Теперь роль философской добродетели ясна. Философ в молчании и добродетели нерушимо хранит единство смысла. Но что же остальные? Какова их роль? Не забудем, что философ приходит в мир тогда, когда люди уже достаточно отдалились от ясности целого, когда возможности фальсификации открываются со всех сторон. Сам философ спасается от искушений своей добродетелью. Но другие? Для других философ требует всей строгости законодательства, подкрепленного воспитанием в духе морали, то есть в духе безразличия к собственной судьбе. Тотальному философскому видению соответствует идеал тоталитарного государства. Воспитание и дисциплина противопоставляются философией тем силам, которые вызывают эволюцию в понимании языка и мира.
И тем не менее философия сама оказывается в плену у этих сил. Вернемся к тому, о чем уже говорилось выше. Если философия как таковая едина на все времена, то каждая конкретная философия зависит от состояния языка, которое ее породило. Если в течение длительного времени Европа мало колебалась в понимании своего языка и, следовательно, в ней свободно мог господствовать Аристотель, то затем Декарт и Кант снова привлекли внимание к фигуре самого философа, то есть перенесли акцент с самого языка на свое отношение к нему. А далее уверенность в наличии единого языка вообще пошатнулась, и философ все больше стал приобретать черты, внутренне радикально отличающие его от простого человека, каким он был у Декарта и Канта, хотя внешне и сохранил абсолютное сходство с ним.
Таким образом, становится ясно отношение философа к науке. Философия, не обнаруживая своего сокровища – языка, говорит о нем подобно тому, как искусствоведение говорит, скажем, об искусстве. Отличие только в том, что, когда два философа не согласны между собой, не ясно, придерживаются ли они различных мнений об одном и том же, или имеют в виду различные вещи.

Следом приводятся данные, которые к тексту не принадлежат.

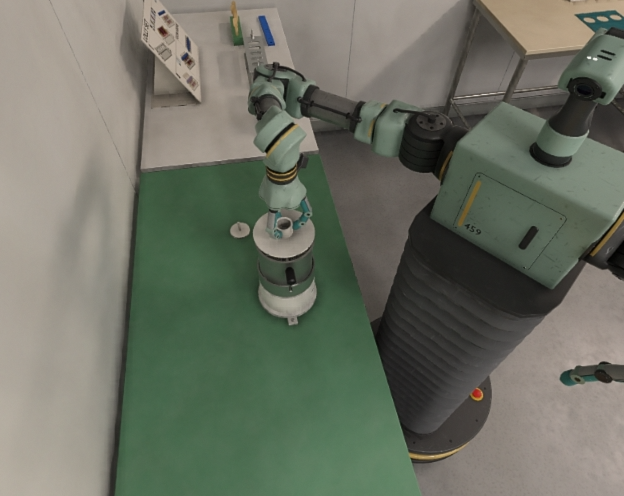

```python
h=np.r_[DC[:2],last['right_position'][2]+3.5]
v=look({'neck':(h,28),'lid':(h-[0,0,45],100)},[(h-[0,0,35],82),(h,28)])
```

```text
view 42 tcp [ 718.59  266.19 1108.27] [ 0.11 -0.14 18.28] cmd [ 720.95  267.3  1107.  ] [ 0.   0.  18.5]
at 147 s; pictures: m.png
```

Философ преодолевает добродетелью свою природную определенность. Он приобретает тем самым второе надприродное «я», о котором говорил, в частности, Гуссерль, обсуждая проблемы «эпохи» и «феноменологической редукции». Но это надприродное «я» остается только пространством его страдания, то есть чем-то абсолютно внутренним. Что же касается его деятельности в мире, то она, в соответствии с его философской позицией, остается деятельностью простого человека, а его собственно философская активность, как она проявляется вовне, оказывается чистой реакцией на ситуацию в языке, вызванную деятельностью его носителей. Итак, «ничто», отделяющее философа от природного мира, остается его личным делом. Философия же как деятельность вполне объяснима посредством позитивных рассмотрений.
Сама философия подготавливает подобное рассмотрение самой себя. В сфере гуманитарных наук господствует дихотомия понимание-объяснение. Эта дихотомия соответствует двойному пониманию предмета философии – описанию языка или речи о нем. В обоих случаях та или иная конкретная философия рассматривается как симптом состояния языка, в котором она возникла. Только в одном случае по ней восстанавливают сам язык (понимание), а в другом – отношение к языку (объяснение).
Но то, что философия выступает как конкретная философия (философская система, философский метод и т. д.), не означает ничего другого, кроме того, что она сама выступает как некоторое учение или знание. И как таковая подлежит философской интерпретации и критике. Внутри самой философии такая интерпретация была дана Гегелем и Хайдеггером. Тот и другой понимали специфический язык философии как праязык всего человечества, к которому оно идет (Гегель) или от которого оно уходит (Хайдеггер). Но в обоих случаях само повествование о философе как подлинный источник философствования оказалось не выявленным, а просто повторенным.